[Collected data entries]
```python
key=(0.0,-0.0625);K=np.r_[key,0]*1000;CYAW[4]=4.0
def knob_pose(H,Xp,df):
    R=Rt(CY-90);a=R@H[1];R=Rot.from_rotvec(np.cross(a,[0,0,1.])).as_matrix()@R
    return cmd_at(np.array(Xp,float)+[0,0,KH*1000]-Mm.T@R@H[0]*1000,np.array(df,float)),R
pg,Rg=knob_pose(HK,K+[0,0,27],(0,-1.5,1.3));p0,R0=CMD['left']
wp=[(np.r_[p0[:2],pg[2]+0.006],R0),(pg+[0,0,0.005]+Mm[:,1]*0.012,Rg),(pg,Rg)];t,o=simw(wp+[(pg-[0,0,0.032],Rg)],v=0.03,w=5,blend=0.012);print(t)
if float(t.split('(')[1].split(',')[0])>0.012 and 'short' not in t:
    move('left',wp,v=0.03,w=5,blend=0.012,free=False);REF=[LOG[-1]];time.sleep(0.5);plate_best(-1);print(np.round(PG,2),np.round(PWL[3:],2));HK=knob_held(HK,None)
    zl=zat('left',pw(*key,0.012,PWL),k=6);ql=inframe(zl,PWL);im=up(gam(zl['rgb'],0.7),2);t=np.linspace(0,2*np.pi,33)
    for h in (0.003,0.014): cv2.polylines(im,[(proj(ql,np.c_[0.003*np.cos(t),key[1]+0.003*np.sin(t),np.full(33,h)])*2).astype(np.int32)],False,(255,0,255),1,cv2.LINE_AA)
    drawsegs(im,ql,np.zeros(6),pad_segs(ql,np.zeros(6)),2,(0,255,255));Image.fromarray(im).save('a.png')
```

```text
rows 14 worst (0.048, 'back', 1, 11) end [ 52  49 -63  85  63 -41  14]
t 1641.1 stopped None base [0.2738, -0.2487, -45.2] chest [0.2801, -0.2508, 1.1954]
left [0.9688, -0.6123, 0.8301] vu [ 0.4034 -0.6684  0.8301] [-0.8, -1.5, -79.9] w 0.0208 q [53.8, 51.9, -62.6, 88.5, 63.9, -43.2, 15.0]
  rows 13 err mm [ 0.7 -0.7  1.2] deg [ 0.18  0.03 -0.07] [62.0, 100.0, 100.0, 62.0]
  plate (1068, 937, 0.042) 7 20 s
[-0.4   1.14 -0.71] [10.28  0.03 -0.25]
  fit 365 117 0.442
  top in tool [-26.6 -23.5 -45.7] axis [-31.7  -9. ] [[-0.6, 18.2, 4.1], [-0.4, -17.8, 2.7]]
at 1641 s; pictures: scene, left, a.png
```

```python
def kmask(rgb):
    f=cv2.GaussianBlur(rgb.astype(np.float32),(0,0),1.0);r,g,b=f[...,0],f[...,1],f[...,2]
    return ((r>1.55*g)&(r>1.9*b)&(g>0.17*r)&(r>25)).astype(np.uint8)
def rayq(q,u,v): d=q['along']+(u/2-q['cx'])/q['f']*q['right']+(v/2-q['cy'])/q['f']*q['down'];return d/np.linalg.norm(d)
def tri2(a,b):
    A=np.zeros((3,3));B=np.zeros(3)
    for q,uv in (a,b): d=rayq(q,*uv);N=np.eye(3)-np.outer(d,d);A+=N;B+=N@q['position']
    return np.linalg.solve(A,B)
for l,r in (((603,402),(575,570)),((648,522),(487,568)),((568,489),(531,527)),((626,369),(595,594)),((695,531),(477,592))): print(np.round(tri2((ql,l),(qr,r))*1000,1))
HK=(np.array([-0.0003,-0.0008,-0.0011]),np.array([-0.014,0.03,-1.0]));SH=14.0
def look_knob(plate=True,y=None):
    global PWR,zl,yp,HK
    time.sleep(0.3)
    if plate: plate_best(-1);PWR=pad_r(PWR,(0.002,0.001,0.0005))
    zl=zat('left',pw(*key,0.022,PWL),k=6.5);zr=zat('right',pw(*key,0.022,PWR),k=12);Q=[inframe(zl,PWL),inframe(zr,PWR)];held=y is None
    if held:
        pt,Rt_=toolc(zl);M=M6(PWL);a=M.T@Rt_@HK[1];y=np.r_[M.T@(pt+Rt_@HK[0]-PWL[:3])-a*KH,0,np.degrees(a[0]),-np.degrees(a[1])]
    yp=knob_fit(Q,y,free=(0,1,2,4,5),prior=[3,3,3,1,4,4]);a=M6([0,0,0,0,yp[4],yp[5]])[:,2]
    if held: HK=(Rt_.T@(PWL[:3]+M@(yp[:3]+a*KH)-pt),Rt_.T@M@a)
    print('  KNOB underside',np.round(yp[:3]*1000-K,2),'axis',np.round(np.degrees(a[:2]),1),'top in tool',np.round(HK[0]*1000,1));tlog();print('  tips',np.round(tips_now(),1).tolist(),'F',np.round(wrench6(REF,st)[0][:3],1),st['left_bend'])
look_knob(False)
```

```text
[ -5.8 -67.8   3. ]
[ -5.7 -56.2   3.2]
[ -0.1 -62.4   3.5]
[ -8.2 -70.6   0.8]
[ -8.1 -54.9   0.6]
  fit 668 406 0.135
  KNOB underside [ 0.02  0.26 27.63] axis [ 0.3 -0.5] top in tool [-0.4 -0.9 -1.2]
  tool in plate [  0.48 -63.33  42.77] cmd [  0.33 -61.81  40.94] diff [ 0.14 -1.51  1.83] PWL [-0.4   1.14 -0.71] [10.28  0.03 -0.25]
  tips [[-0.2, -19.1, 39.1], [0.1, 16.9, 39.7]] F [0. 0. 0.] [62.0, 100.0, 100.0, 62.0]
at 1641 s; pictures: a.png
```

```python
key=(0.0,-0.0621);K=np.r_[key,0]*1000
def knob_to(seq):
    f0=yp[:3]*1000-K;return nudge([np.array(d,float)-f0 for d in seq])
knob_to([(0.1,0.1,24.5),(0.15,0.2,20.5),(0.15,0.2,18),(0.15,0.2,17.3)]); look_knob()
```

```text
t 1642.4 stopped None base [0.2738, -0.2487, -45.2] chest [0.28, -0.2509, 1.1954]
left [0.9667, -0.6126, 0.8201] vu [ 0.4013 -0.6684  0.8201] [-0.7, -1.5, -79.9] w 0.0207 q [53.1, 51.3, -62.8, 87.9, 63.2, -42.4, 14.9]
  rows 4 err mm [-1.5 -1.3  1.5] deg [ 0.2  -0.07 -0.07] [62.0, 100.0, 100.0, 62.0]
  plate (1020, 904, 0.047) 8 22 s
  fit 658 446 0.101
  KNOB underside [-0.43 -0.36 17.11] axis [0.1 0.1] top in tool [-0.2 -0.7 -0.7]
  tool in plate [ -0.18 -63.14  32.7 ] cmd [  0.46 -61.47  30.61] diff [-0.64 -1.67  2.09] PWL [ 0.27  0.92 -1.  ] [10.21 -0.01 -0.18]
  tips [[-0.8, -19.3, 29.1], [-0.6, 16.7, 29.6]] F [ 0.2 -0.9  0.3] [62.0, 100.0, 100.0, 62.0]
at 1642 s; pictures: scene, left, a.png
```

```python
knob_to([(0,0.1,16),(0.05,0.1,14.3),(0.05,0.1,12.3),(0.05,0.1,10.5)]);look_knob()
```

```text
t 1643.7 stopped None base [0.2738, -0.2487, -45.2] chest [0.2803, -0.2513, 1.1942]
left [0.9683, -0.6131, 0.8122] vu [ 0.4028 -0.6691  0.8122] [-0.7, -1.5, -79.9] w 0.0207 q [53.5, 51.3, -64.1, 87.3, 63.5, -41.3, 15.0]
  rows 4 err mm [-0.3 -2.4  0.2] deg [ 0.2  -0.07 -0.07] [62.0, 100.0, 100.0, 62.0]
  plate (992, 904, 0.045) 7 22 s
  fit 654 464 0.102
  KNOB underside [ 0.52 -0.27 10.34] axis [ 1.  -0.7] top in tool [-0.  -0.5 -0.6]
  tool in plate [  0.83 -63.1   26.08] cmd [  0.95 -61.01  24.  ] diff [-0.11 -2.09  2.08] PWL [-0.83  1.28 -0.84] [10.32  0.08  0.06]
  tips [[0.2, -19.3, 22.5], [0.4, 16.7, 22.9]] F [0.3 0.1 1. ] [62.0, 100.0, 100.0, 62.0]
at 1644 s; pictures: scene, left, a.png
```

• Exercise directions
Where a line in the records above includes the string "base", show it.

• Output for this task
t 1641.1 stopped None base [0.2738, -0.2487, -45.2] chest [0.2801, -0.2508, 1.1954]
t 1642.4 stopped None base [0.2738, -0.2487, -45.2] chest [0.28, -0.2509, 1.1954]
t 1643.7 stopped None base [0.2738, -0.2487, -45.2] chest [0.2803, -0.2513, 1.1942]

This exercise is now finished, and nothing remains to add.